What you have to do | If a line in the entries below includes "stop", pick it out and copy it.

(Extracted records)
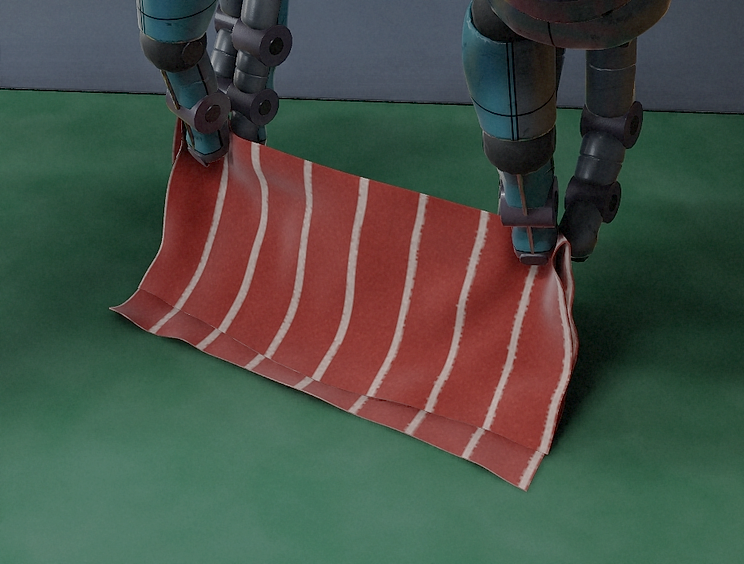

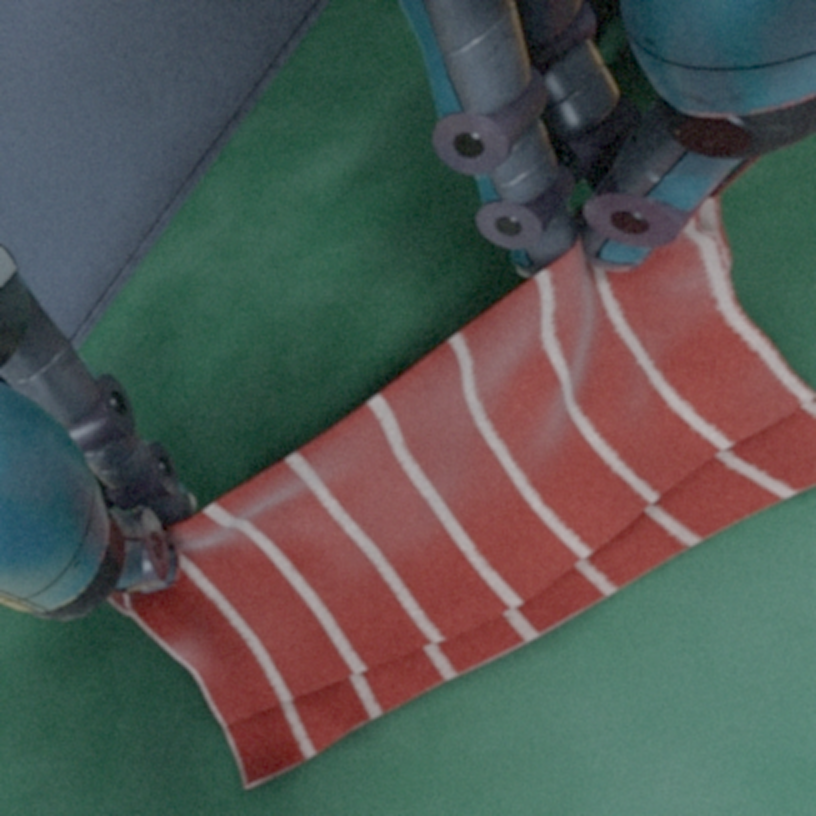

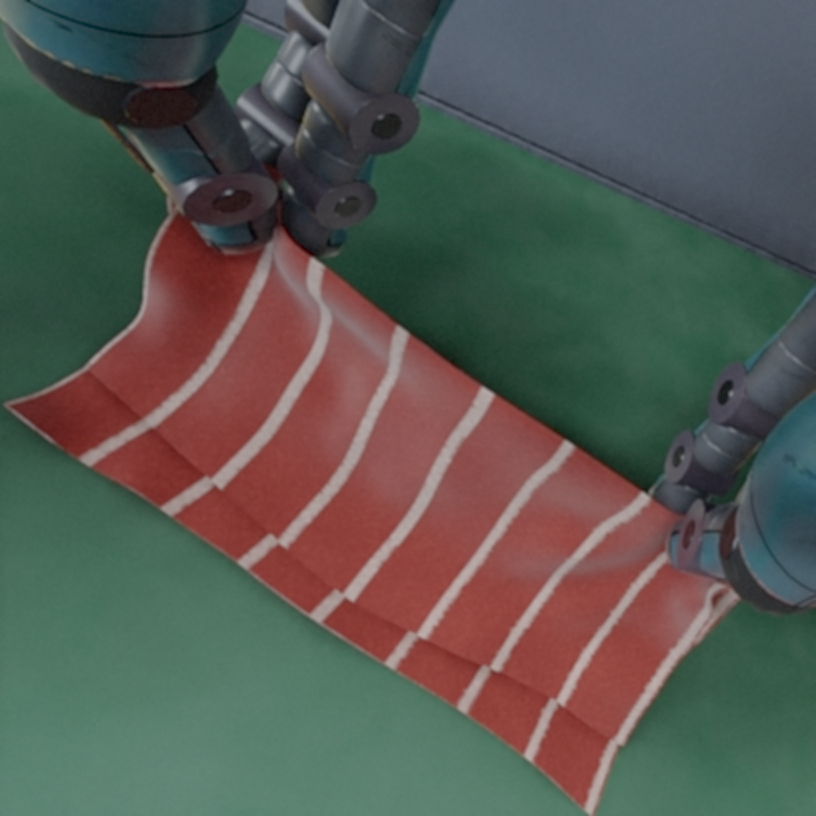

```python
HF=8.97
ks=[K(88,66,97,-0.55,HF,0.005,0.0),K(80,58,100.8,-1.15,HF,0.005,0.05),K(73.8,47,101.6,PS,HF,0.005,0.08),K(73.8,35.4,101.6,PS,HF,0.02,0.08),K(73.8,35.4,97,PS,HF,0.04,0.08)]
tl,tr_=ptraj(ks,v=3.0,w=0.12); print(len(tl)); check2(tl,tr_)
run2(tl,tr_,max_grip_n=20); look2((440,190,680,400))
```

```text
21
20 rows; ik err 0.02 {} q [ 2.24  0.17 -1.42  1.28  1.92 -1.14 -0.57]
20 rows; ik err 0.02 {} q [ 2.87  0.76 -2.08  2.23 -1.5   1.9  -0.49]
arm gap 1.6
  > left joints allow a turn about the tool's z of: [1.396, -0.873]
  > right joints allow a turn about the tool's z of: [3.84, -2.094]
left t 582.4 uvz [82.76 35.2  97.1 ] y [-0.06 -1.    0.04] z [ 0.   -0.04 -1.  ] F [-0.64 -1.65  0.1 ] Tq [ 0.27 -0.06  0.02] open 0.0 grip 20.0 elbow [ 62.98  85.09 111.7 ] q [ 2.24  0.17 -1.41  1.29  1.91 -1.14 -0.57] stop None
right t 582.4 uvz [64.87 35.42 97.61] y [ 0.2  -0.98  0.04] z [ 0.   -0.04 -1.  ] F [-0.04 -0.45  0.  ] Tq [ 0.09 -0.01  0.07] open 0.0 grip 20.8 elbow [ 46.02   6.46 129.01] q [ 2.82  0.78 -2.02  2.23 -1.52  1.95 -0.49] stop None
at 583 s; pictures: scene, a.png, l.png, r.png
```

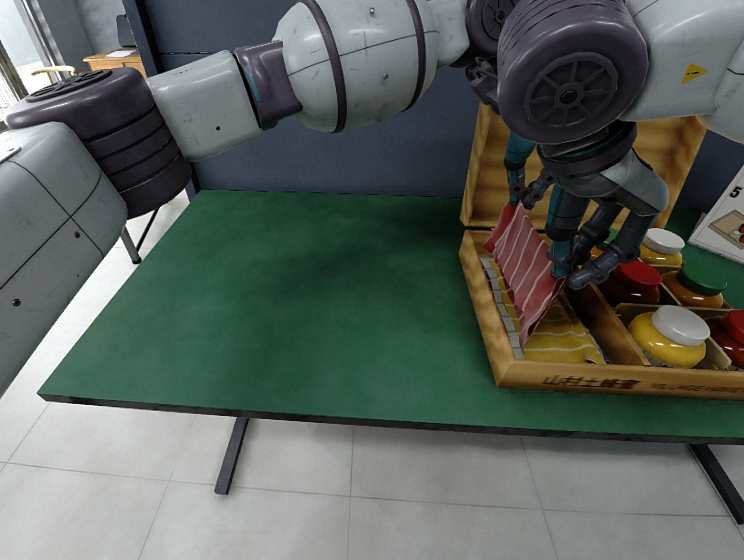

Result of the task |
left t 582.4 uvz [82.76 35.2  97.1 ] y [-0.06 -1.    0.04] z [ 0.   -0.04 -1.  ] F [-0.64 -1.65  0.1 ] Tq [ 0.27 -0.06  0.02] open 0.0 grip 20.0 elbow [ 62.98  85.09 111.7 ] q [ 2.24  0.17 -1.41  1.29  1.91 -1.14 -0.57] stop None
right t 582.4 uvz [64.87 35.42 97.61] y [ 0.2  -0.98  0.04] z [ 0.   -0.04 -1.  ] F [-0.04 -0.45  0.  ] Tq [ 0.09 -0.01  0.07] open 0.0 grip 20.8 elbow [ 46.02   6.46 129.01] q [ 2.82  0.78 -2.02  2.23 -1.52  1.95 -0.49] stop None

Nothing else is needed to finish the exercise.